И получалось, что только Женщина и Писатель вроде бы беспризорные. Писатель теперь очень часто вспоминал о родителях, но они были какими-то неопределенными и не принадлежали ни к каким группам. Они народом были. И у Женщины были родственники народные. А у Критика родственники принадлежали искусству, и дедушкин портрет висел в столовой. Наверняка. И столовая была… «Какое я к этому имею отношение?» – подумала Женщина. Критик-то еще как-никак имел отношение к своему дедушке, поэтому и был искусствоведом, и его мама служила в Эрмитаже. Женщина представила, как приходит на Васильевский. К Критику. И его бабушка (была еще и бабушка! – жена дедушки искусствоведа), в кружевном воротничке и гранатовой броши, падает в кресла, в обморок. Потому что Женщина такая резкая, вся как неоформленный холст, не в раме еще, дикая и скандальная. А это в книжках хорошо – «Скандалист… на Васильевском острове», а для жизни лучше бы уже в раме. Бабушка приличная и интеллигентная женщина. Не умерла вот, когда Критик попросил: «Не сейчас, пожалуйста». Пришел пьяный и обкуренный ночью, совесть замучила, что старенькая бабушка одна там, приболела. Через весь город прошел – а бабушка сидит посредине комнаты, свет везде включен, ручки ее на подлокотниках кресла: «Я умираю». Критик сел на краешек кровати и сам чуть не умер. И театральная бабушка его молоком отпаивала.

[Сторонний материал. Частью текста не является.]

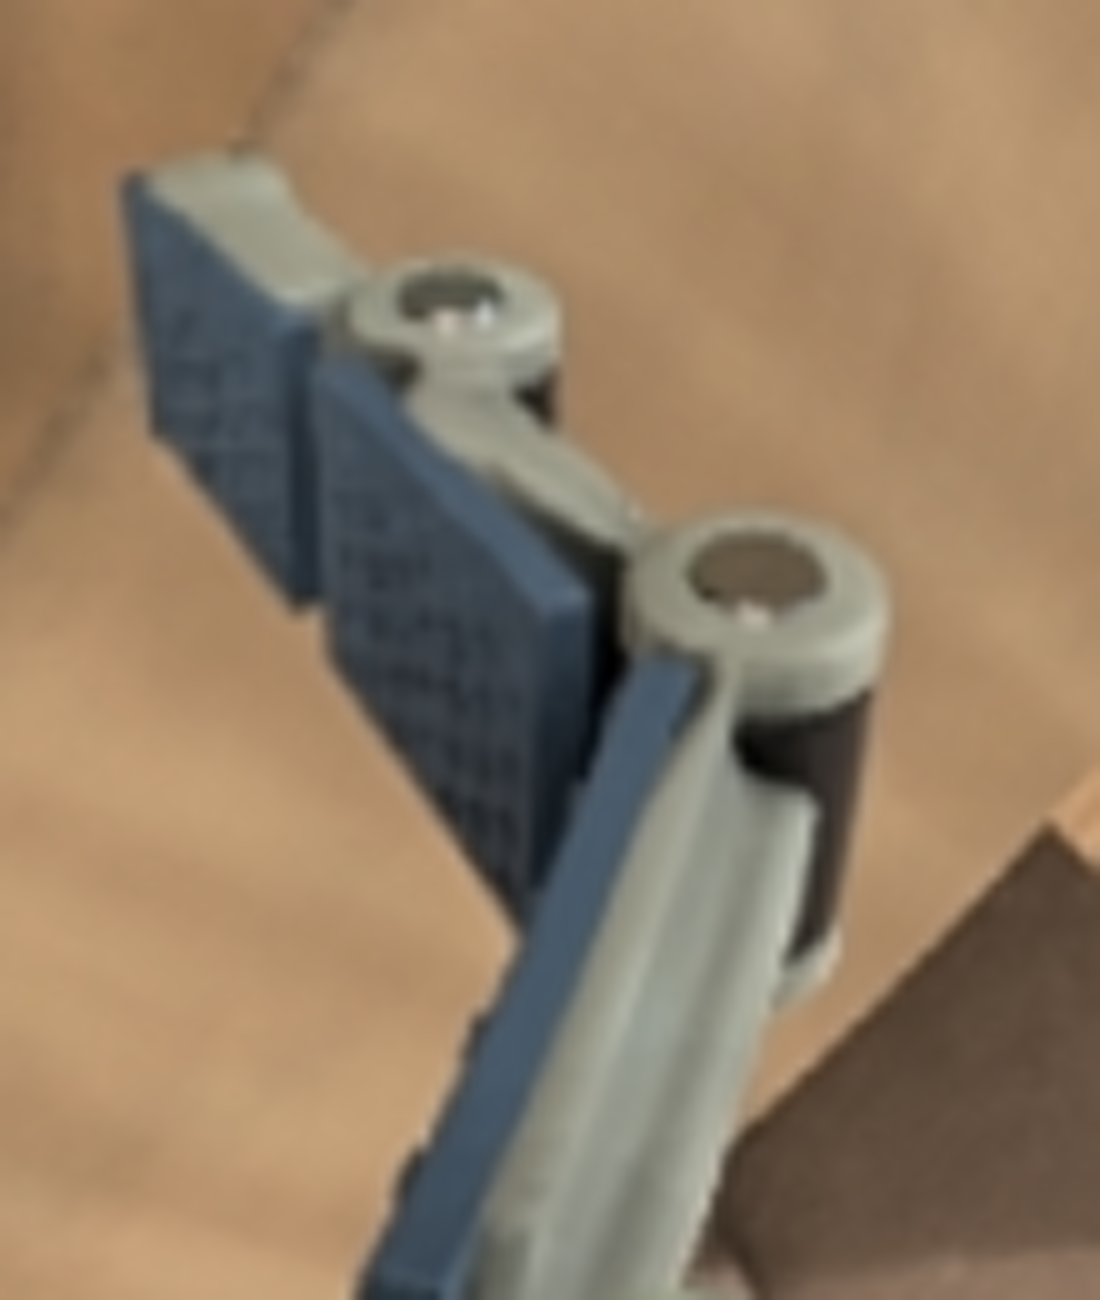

«Машка, а как же ты обкуренный домой приходишь? Что твои говорят?» – спрашивала Женщина. И Критик говорил, что они, видимо, не понимают, что он обкуренный. Либо он тихонечко проскальзывал в свою комнату. И утром – он же еще молоденький – ему не было очень уж плохо, он мог выпить кофе или чай, и ручки не дрожали. И пойти на лекцию, а днем в Доме кино выпить коньяку. Чтобы стало лучше. И Женщина подумала, что лет через пять он не сможет незаметно проскальзывать и ручки у него уже будут, будут дрожать… А может быть, через пять лет он одумается, все прекратит и женится на дочери подруги мамы, той, например, что в Русском музее работает. На симпатичной еврейской девушке в очках только для чтения, моложе Критика на три месяца. Тогда ей тоже будет под тридцать и, как это бывает с еврейскими девушками, к тридцати годам из курящей гашиш, трахающейся с художниками и поэтами, режиссерами и критиками, напивающейся в Доме кино или ЦДЛ, оставляющей свои трусы в квартире журналиста – и нельзя забрать, потому что у него жена вернулась и он их выкинул в мусоропровод, – она станет серьезной еврейской женой. Для семьи и карьеры мужа. Для детей. Лучше бы у них были мальчики, потому что девочки с такими носами, как у Критика…
– Что за хамство! Уже час прошел… – сказала Женщина, глядя в окно, на улицу.
И как раз позвонили. Писатель ушел в ванную-туалет, чтобы не сразу видеть опоздавшего на час Критика. Или чтобы ему свою недовольную физиономию не показывать. Он терпеть не мог, когда кто-то опаздывает. И Женщина терпеть не могла. А Критик пришел с женщиной-художницей. И этого они тоже терпеть не могли. Когда приглашают кого-то, а те еще кого-то с собой приводят. Это сразу все ломало. Все настроение. Все состояние. Их дом не был домом открытых дверей. Они ненавидели, когда кто-то приходил без звонка. Жили как волки – одни, дико, без приходящих просто так, и сами почти никуда не ходили. У них времени не было! А тут кого-то приводят. Какую-то бабу, хоть и не баба. Но они и женщин ненавидели. А это была девушка в детских тряпочках, с лекции.